Uma vez que há, sob o ponto de vista das religiões mediúnicas, uma estreita relação entre corpo, mente e espírito, as emoções ou aspectos da personalidade de um indivíduo são utilizados para explicar a causa dos males físicos e infortúnios da vida. As representações dessas religiões reconhecem o caráter endógeno ou psicossomático de algumas doenças. A neurose, a depressão e outros tipos de expressão dos sentimentos humanos (raiva, ansiedade, mágoas dentre outros) considerados negativos são utilizados para explicar processos mórbidos de natureza fisiológica ou psicológica. Os praticantes das religiões mediúnicas crêem que esses problemas psicológicos e emocionais, em última instância, deixam o corpo suscetível à uma maior influência negativa espiritual que, por ventura, materializar-se-ia em algum tipo de enfermidade.
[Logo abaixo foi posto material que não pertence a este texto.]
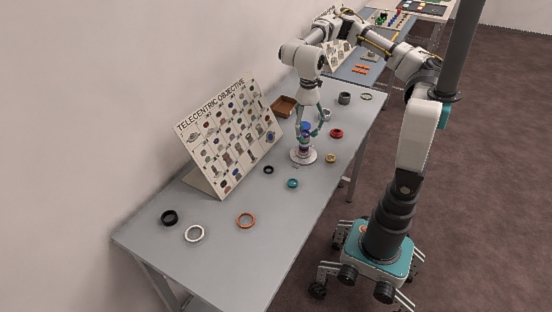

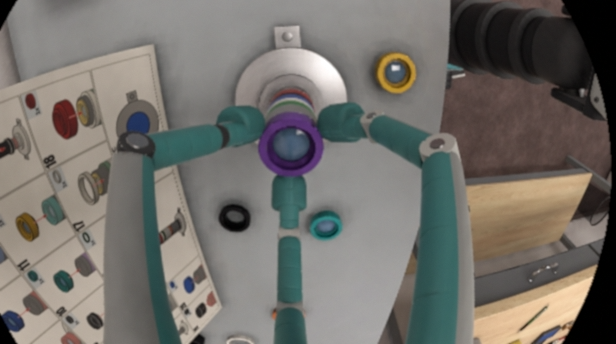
O discurso de protestantes e praticantes das religiões afro-brasileiras a respeito das doenças revela algumas idéias provenientes da medicina social, ou seja, são algumas vezes marcados pela noção da influência de fatores socioeconômicos nos processos de debilidade física. As doenças são explicadas pelas condições materiais de existência, tais como: o tipo de trabalho, a moradia, o saneamento básico, a alimentação, o acesso a serviços públicos básicos dentre outras questões sociais. As condições precárias de moradia, a baixa renda familiar, a falta de alimentação e as condições insalubres de trabalho são apontadas como principais causas de diversas enfermidades. É importante mencionar que embora essas religiões sejam capazes de destacar a influência das condições sociais na saúde de seus membros, pouco ou nada é feito para mudar as condições socioeconômicas responsáveis pelas mazelas que acometem os indivíduos de baixa renda. É inegável que algumas instituições religiosas oferecem apóio aos mais necessitados sob diferentes formas (distribuição de cestas-básicas, realização de bazares, doações diversas etc.); porém, as ações políticas são, geralmente, descartadas e muitas vezes o que se oferece é uma resposta religiosa/espiritual para solucionar problemas concretos da existência humana: as diferenças de distribuição de renda e classe.